Mme la Maire, Chers collègues,

Je souhaitais m’exprimer ce soir, avec un peu de recul, sur la réforme de l’université qui a tant mobilisé les étudiants cette année dans de nombreuses universités dont celles de Rennes.
Malgré un fort taux d’échec dans certaines filières, particulièrement les premières années, l’université permettait encore, il y a quelques années, d’accueillir tous ceux qui souhaitaient acquérir de nouveaux savoirs. Depuis une dizaine d’années, les coupes budgétaires et les réformes successives mettent à mal le modèle.

Présenté par le gouvernement Philippe, un nouveau projet de loi ORE (orientation et réussite des étudiants) a été adopté à la suite d’une procédure accélérée, sans réelle concertation préalable. Cette loi prévoit, entre autres, de renforcer la sélection à l’entrée de l’université, pour certaines filières, sur la base du projet professionnel. Cela serait nécessaire dans la mesure où je cite : « le projet de loi traduit la volonté du Gouvernement de poursuivre et d’accélérer l’élévation générale du niveau de qualification de notre jeunesse. »

Le gouvernement prétend ainsi avoir une politique sociale en imposant au futur étudiant de bâtir un projet professionnel pour déterminer son acceptation ou non à l’université.
Pour lui, la réussite des étudiants signifie une insertion professionnelle rapide et de qualité. Dans l’esprit de nos dirigeants, la jeunesse ne semble donc plus avoir le droit à l’échec ou aux détours, aux découvertes, aux expérimentations… Ce nouveau mode de sélection qui se formalisera par un contrat signé entre l’étudiant et l’Université renforce, comme le précédent système du tirage au sort, les inégalités ; cette fois entre ceux qui savent déjà ce qu’ils veulent faire, et ceux qui seront laissés de côté parce qu’ils ont besoin de temps pour élaborer leur projet professionnel.

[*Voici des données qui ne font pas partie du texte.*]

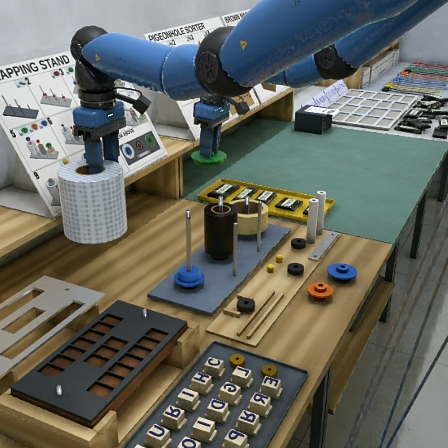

Evidemment, cette réforme ne s’imposera pas à toutes les filières mais le simple fait de l’inscrire dans la loi inscrit cette réforme dans la tradition élitiste de la république française qui a toujours autant de difficultés à mettre en place l’égalité. Vous me dires qu’avec un Président pour qui la devise est : « il y a des gens qui réussissent et des gens qui ne sont rien », nous ne devions pas attendre mieux.

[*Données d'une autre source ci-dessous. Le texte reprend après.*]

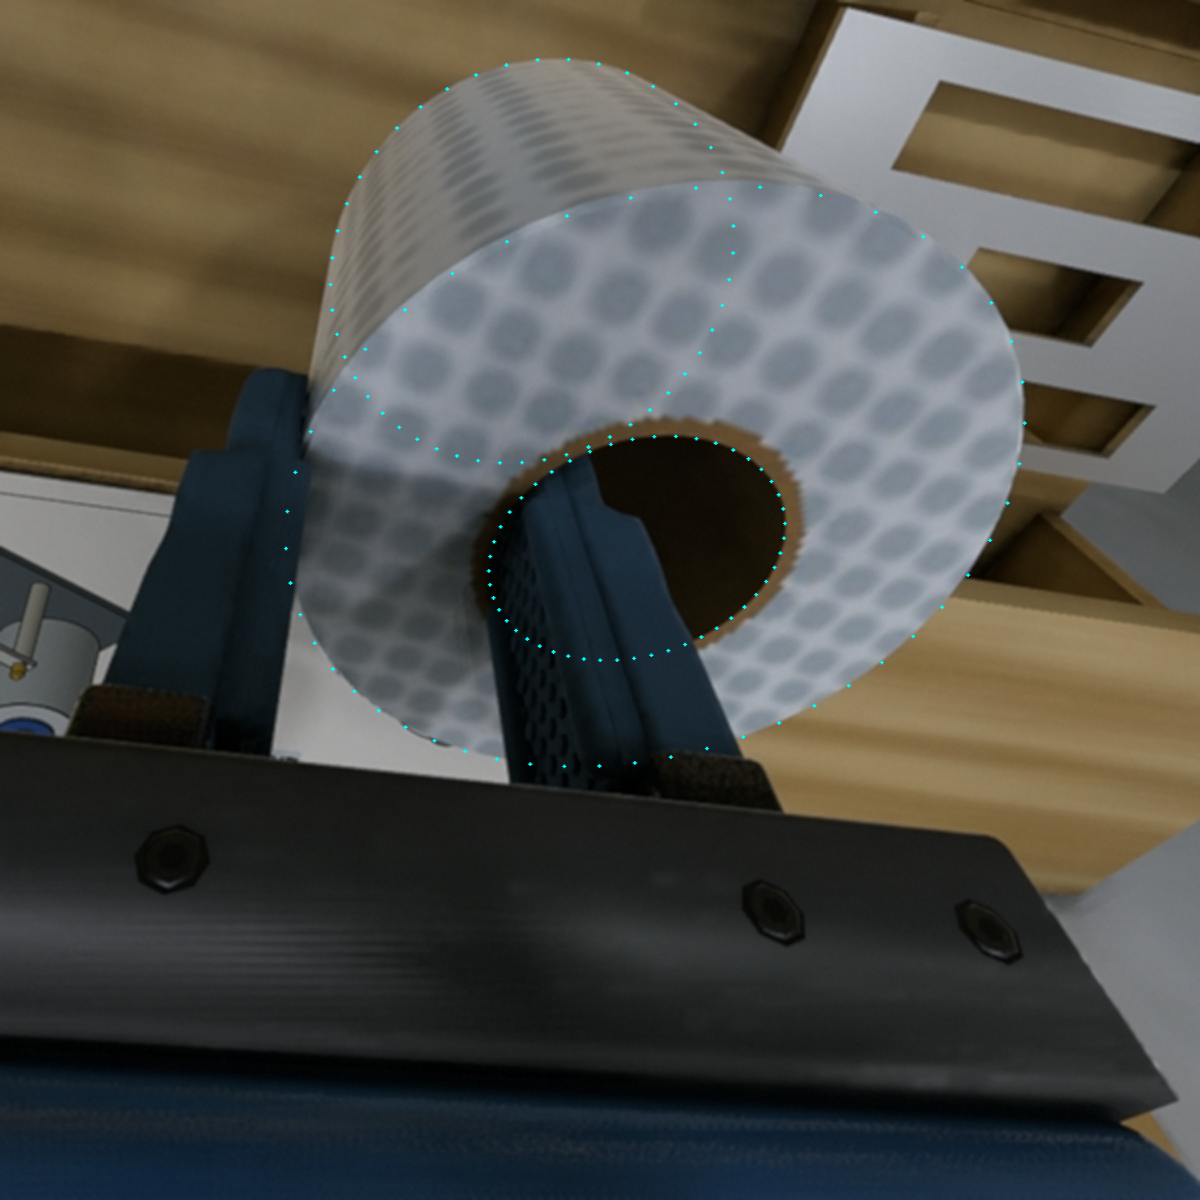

Mais obliger la réussite des étudiants ça veut dire quoi ? Ni plus ni moins que d’avoir un parcours qui réponde à une demande sociale, soit de former très rapidement de jeunes travailleurs.
Pourtant, on sait que la sélection ne réussit pas à tous. Ainsi, le jury de l’ENA décrit des candidats moutonniers incapables de penser par eux-mêmes (titre de Marianne). Il est évident que le principe des grandes écoles n’a jamais été fait pour que les étudiants aient un esprit critique, encore moins maintenant.
Voyez le fossé qui se creuse et l’injonction faite aux étudiants de « préparer leur avenir » plutôt que d’acquérir des connaissances et des savoirs capables d’en faire des citoyens éclairés et responsables.

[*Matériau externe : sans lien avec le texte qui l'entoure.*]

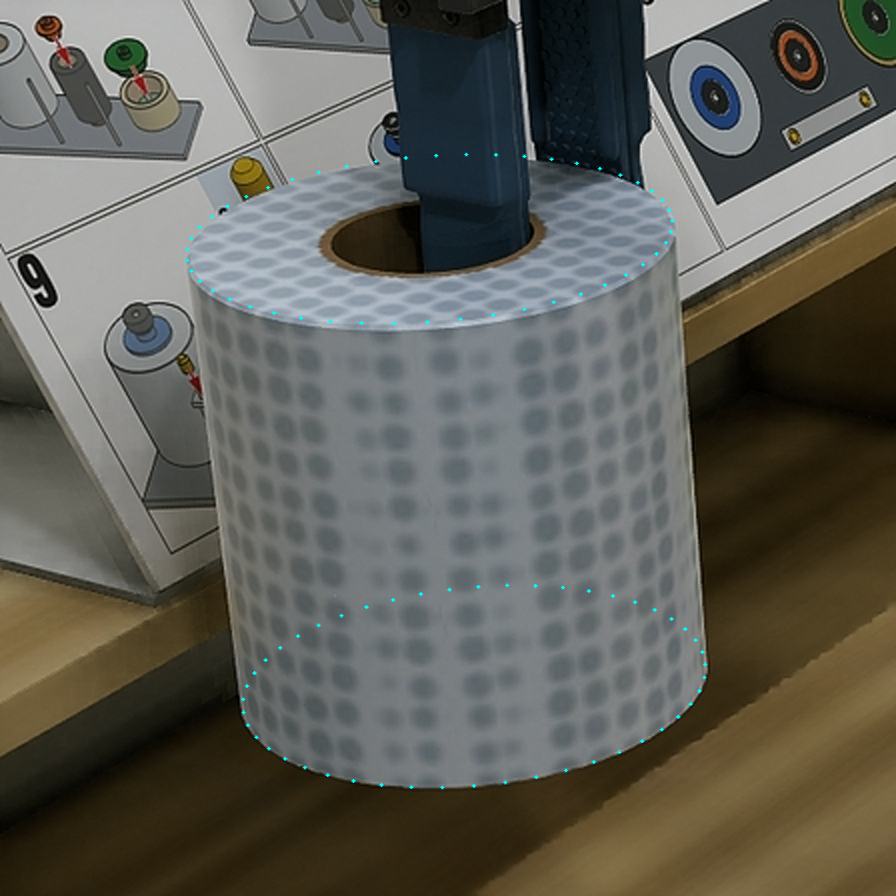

Les Universités dont l’une des missions est la diffusion d’une culture humaniste seraient-elles, pour certains, un espace d’expression à museler ?
Mme la Maire, chers collègues, vous connaissez mon attachement à la pérennité de nos services publics. L’Université en est un, fondamental pour notre démocratie. Elle doit être ouverte à tous, librement, gratuitement. Les parcours ne doivent pas être fléchés pour des carrières déterminées à l’avance. Dans ce monde où tout s’accélère, laissons à la jeunesse le loisir de prendre son temps quand il n’est plus possible de le faire après. Pour cela, il faut des moyens.
Et, dans ce domaine, force est de constater que l’Etat, comme pour les collectivités, n’est pas prêt à donner plus de moyens aux universités. Pourtant, la situation n’est pas heureuse : les enseignants sont chargés de tâches administratives au détriment de leurs recherches et de l’enseignement, certains doctorants sont contraints de s’expatrier n’ayant aucun débouché professionnel dans les universités françaises.

Chers collègues, je nous engage à soutenir l’autonomie des Universités qui doivent œuvrer en faveur de la transmission des savoirs et de l’émancipation intellectuelle des personnes et non être un prestataire au service d’un marché de l’emploi libéral et déshumanisé.